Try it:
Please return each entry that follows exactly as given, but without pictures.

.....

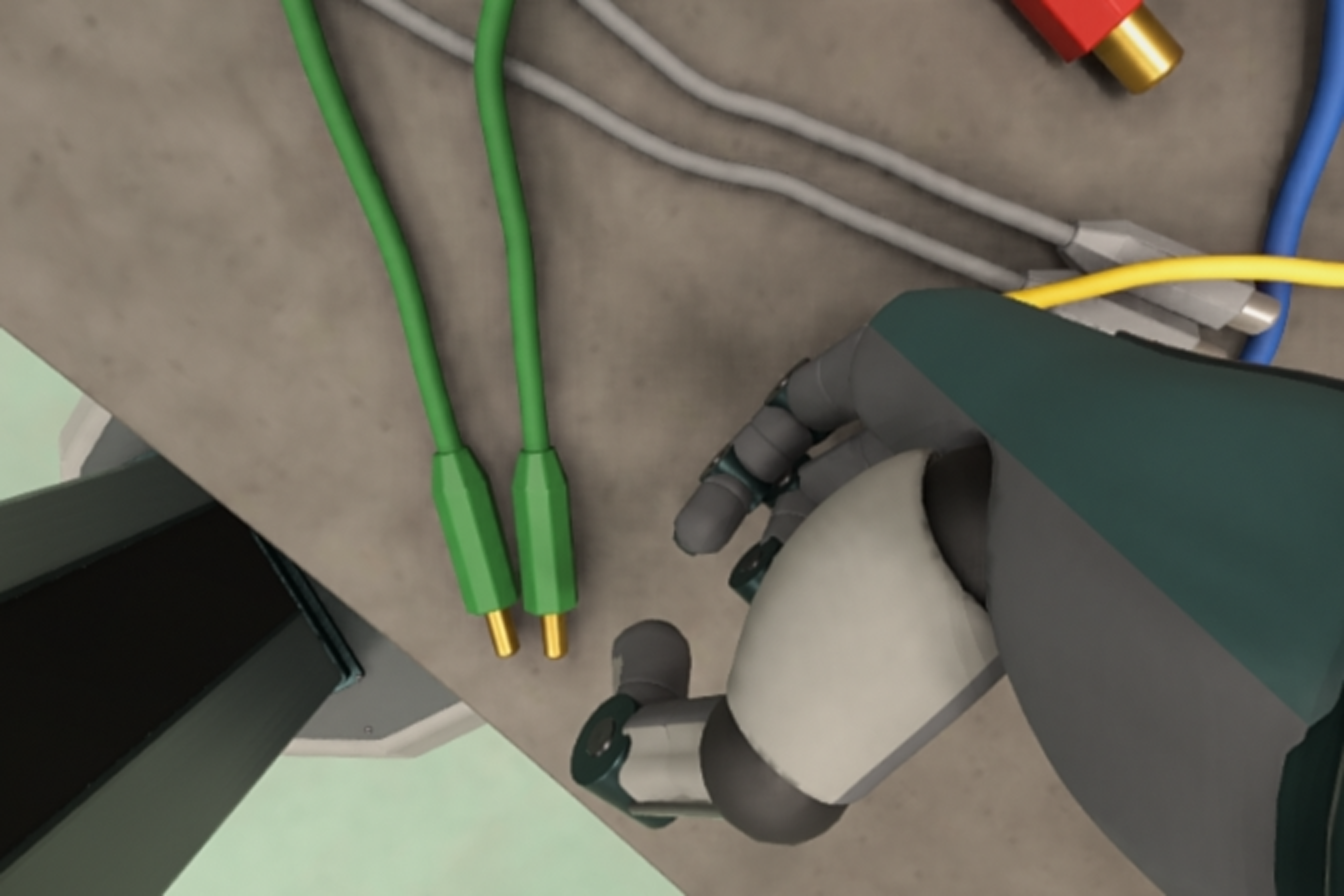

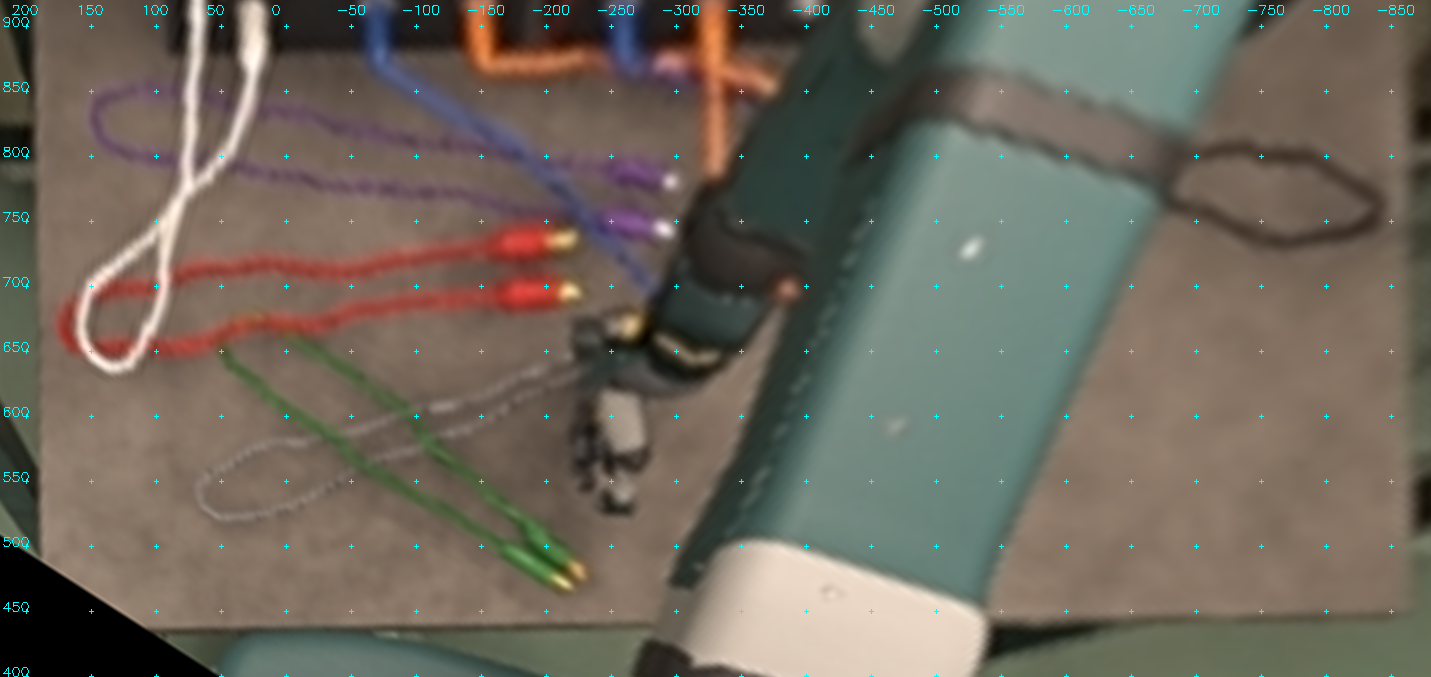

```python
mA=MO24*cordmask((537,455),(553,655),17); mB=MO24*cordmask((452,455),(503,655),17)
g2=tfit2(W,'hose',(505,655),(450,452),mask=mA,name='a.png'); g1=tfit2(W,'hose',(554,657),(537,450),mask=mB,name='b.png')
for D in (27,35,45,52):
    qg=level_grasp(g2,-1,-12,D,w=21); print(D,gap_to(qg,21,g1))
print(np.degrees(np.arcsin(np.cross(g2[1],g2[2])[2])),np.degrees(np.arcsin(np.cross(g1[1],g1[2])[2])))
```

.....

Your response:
```python
mA=MO24*cordmask((537,455),(553,655),17); mB=MO24*cordmask((452,455),(503,655),17)
g2=tfit2(W,'hose',(505,655),(450,452),mask=mA,name='a.png'); g1=tfit2(W,'hose',(554,657),(537,450),mask=mB,name='b.png')
for D in (27,35,45,52):
    qg=level_grasp(g2,-1,-12,D,w=21); print(D,gap_to(qg,21,g1))
print(np.degrees(np.arcsin(np.cross(g2[1],g2[2])[2])),np.degrees(np.arcsin(np.cross(g1[1],g1[2])[2])))
```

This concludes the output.